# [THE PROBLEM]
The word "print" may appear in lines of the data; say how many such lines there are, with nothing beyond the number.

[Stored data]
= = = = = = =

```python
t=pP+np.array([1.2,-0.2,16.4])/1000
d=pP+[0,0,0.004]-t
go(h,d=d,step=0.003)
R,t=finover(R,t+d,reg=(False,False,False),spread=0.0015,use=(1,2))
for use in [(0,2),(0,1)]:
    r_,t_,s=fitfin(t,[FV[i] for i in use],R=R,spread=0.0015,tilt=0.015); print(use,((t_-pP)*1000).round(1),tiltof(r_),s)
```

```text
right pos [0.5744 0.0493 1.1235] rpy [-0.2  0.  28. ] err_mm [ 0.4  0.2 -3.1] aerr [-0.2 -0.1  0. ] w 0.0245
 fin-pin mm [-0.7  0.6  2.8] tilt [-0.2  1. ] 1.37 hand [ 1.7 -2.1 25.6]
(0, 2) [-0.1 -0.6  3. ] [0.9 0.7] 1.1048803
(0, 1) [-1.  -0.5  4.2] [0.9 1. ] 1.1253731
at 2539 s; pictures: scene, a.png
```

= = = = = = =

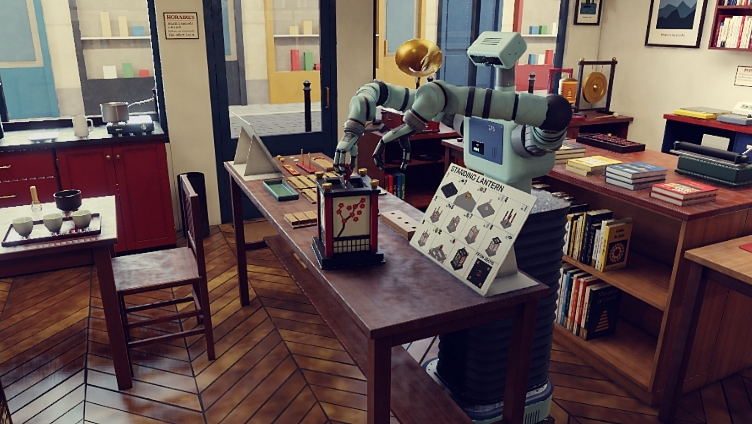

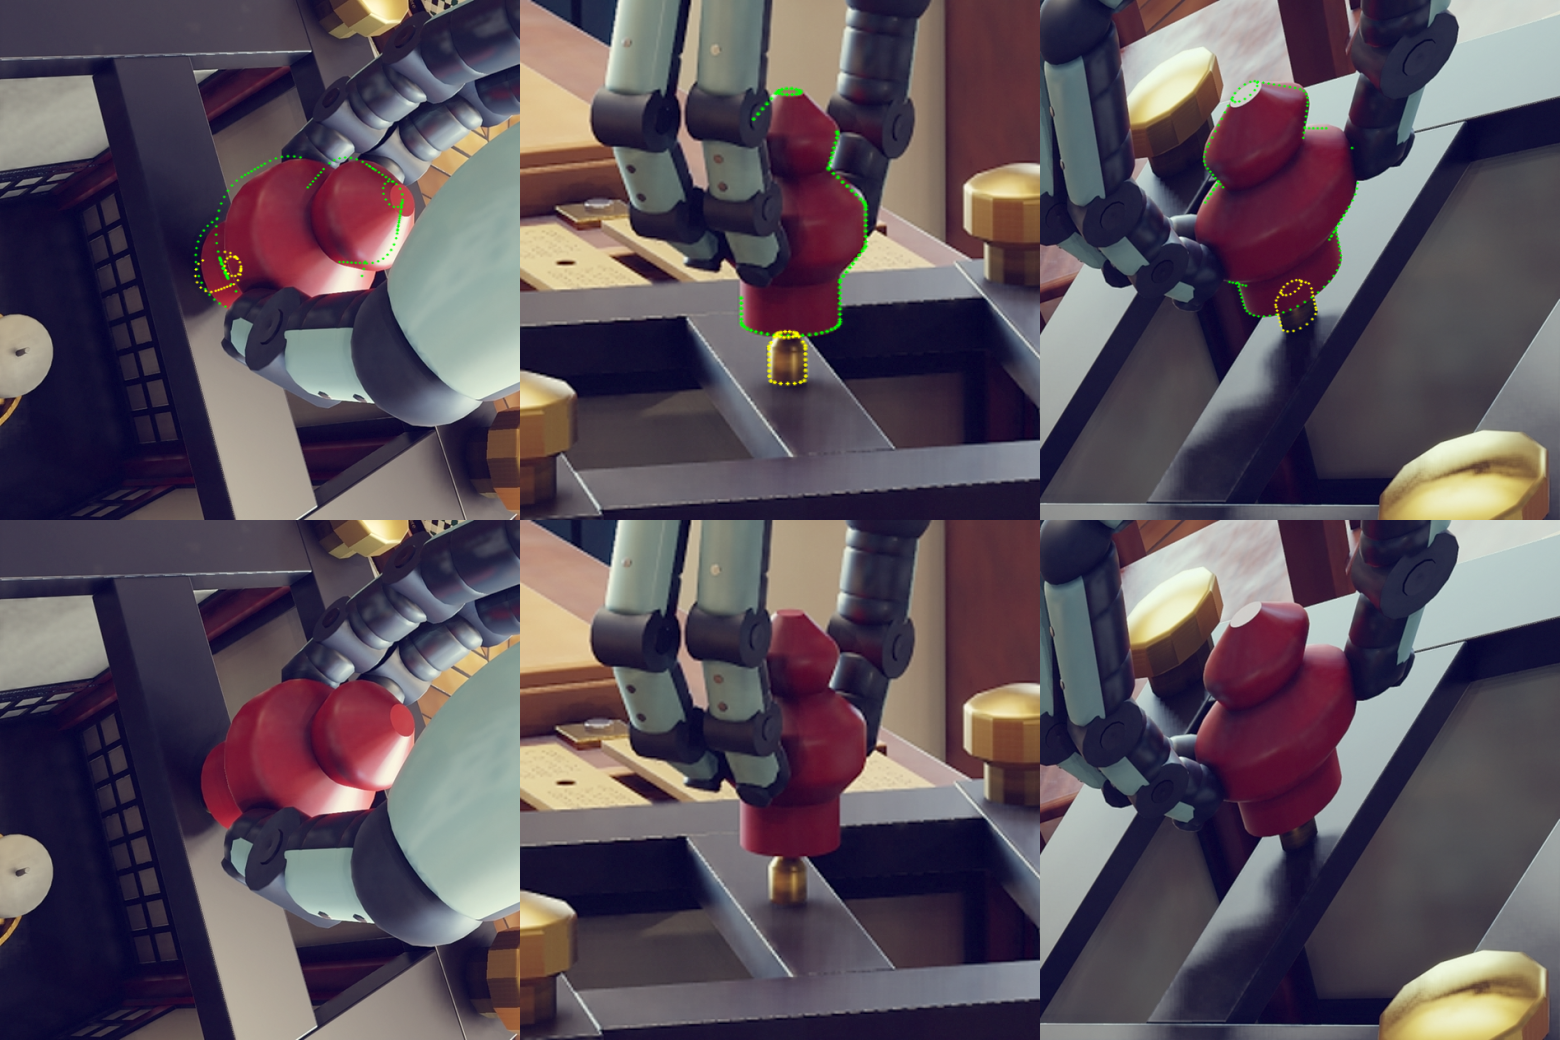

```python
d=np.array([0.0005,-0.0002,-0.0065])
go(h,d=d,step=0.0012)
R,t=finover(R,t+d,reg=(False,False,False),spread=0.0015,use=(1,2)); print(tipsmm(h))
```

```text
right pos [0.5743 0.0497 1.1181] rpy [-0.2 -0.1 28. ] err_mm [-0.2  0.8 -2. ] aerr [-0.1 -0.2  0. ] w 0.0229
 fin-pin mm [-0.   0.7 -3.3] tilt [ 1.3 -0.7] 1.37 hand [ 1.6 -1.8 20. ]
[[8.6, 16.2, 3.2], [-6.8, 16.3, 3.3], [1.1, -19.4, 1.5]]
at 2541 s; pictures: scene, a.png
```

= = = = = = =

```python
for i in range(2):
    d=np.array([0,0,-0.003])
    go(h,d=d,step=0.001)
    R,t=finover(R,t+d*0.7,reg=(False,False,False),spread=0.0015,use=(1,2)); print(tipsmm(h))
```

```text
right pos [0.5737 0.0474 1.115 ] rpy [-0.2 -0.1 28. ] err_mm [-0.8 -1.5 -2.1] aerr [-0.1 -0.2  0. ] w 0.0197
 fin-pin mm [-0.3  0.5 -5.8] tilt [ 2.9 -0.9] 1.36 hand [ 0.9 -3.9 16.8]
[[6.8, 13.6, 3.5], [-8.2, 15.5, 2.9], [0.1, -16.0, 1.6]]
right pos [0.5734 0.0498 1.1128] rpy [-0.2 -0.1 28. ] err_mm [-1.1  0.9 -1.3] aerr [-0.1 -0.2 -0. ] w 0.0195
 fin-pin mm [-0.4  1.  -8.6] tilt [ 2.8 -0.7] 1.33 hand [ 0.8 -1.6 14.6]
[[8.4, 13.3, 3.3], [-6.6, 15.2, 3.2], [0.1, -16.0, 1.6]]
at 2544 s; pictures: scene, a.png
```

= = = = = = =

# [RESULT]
3